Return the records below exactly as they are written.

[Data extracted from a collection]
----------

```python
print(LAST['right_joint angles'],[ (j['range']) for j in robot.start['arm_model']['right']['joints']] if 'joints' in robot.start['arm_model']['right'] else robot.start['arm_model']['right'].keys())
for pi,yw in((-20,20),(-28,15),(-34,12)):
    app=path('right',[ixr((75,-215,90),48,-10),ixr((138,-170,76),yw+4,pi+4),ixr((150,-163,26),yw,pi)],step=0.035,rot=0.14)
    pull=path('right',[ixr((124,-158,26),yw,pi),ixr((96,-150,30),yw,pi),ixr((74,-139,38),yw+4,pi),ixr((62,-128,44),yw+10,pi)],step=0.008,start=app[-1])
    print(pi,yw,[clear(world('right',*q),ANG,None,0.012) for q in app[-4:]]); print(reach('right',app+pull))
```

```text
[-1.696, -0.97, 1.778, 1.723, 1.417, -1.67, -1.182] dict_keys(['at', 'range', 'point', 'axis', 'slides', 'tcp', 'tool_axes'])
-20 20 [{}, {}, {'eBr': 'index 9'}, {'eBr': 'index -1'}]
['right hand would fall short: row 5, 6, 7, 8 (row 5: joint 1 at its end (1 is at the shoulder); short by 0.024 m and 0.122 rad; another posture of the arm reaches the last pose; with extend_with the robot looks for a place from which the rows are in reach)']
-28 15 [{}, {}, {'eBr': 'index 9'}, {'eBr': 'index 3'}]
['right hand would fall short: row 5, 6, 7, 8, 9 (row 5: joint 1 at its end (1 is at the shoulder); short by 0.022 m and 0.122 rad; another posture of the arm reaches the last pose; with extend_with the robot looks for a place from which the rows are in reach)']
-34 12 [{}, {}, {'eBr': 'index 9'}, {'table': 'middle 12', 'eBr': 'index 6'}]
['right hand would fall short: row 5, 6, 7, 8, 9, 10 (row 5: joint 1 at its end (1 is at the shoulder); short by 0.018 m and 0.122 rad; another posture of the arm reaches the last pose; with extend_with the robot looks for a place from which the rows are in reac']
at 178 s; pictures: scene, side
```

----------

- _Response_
```python
print(LAST['right_joint angles'],[ (j['range']) for j in robot.start['arm_model']['right']['joints']] if 'joints' in robot.start['arm_model']['right'] else robot.start['arm_model']['right'].keys())
for pi,yw in((-20,20),(-28,15),(-34,12)):
    app=path('right',[ixr((75,-215,90),48,-10),ixr((138,-170,76),yw+4,pi+4),ixr((150,-163,26),yw,pi)],step=0.035,rot=0.14)
    pull=path('right',[ixr((124,-158,26),yw,pi),ixr((96,-150,30),yw,pi),ixr((74,-139,38),yw+4,pi),ixr((62,-128,44),yw+10,pi)],step=0.008,start=app[-1])
    print(pi,yw,[clear(world('right',*q),ANG,None,0.012) for q in app[-4:]]); print(reach('right',app+pull))
```

```text
[-1.696, -0.97, 1.778, 1.723, 1.417, -1.67, -1.182] dict_keys(['at', 'range', 'point', 'axis', 'slides', 'tcp', 'tool_axes'])
-20 20 [{}, {}, {'eBr': 'index 9'}, {'eBr': 'index -1'}]
['right hand would fall short: row 5, 6, 7, 8 (row 5: joint 1 at its end (1 is at the shoulder); short by 0.024 m and 0.122 rad; another posture of the arm reaches the last pose; with extend_with the robot looks for a place from which the rows are in reach)']
-28 15 [{}, {}, {'eBr': 'index 9'}, {'eBr': 'index 3'}]
['right hand would fall short: row 5, 6, 7, 8, 9 (row 5: joint 1 at its end (1 is at the shoulder); short by 0.022 m and 0.122 rad; another posture of the arm reaches the last pose; with extend_with the robot looks for a place from which the rows are in reach)']
-34 12 [{}, {}, {'eBr': 'index 9'}, {'table': 'middle 12', 'eBr': 'index 6'}]
['right hand would fall short: row 5, 6, 7, 8, 9, 10 (row 5: joint 1 at its end (1 is at the shoulder); short by 0.018 m and 0.122 rad; another posture of the arm reaches the last pose; with extend_with the robot looks for a place from which the rows are in reac']
at 178 s; pictures: scene, side
```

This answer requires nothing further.